A Cultura Racional tem como base uma série de livros denominada Universo em Desencanto, uma enciclopédia extensiva das ciências terrenas e espirituais. Assim, a Cultura Racional é o conjunto dos fundamentos contidos na obra Universo em Desencanto.

Ela aborda dentro do seu conteúdo uma grande variedade de temas, que vão desde cosmologia, metafísica, ecologia, linguística, teologia, etc. até assuntos como óvinis e discos-voadores.[3]

Origens

A Cultura Racional surgiu em 1935, em um Centro Espírita de nome “Tenda Espírita Francisco de Assis”, na cidade do Rio de Janeiro, Rua Lopez da Cruz, Méier.[2]

Conforme o fundador narra em seu livro, este fato teria acontecido por meio de um "progresso e evolução" do campo espiritual, ou seja, a evolução deste campo permitiu alcançar graus mais elevados de energia, que possibilitou o contato de médiuns com “planos astrais” superiores aos que já se tinha conhecimento.[4]

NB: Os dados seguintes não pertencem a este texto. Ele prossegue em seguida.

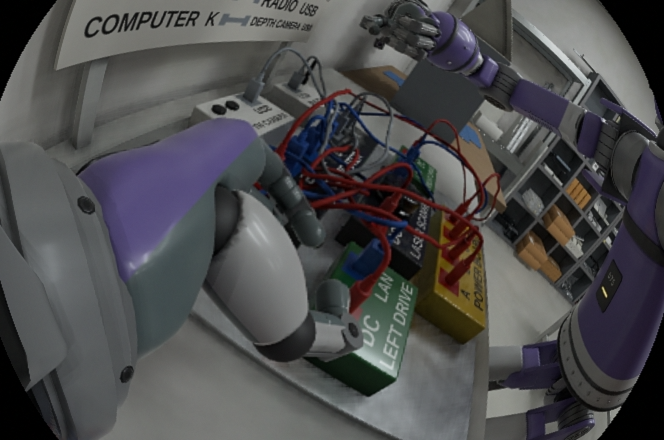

O termo plano astral ou plano espiritual, é um termo bastante conhecido em diversas linhas religiosas, esotéricas, espirituais, filosóficas e até mesmo científicas como a psicologia e a parapsicologia. Basicamente, refere-se a um local do espaço onde habitam corpos de energia, também conhecidos por espíritos, guias, protetores, etc. seres do bem ou do mal, que estão subdivididos de acordo com seu grau de evolução, sendo, quanto mais elevado o ser, maior a sua frequência vibracional e mais pura a sua condensação fluídica.[5]

Nas religiões orientais como o Hinduísmo, Janismo e Budismo, a noção de plano astral é fundamental para o conceito do Nirvana. Para os espiritualistas é um plano além do mundo material que consiste em diversos planos vibratórios ou regiões através das quais poderíamos viajar ao mudar o foco da consciência.[6]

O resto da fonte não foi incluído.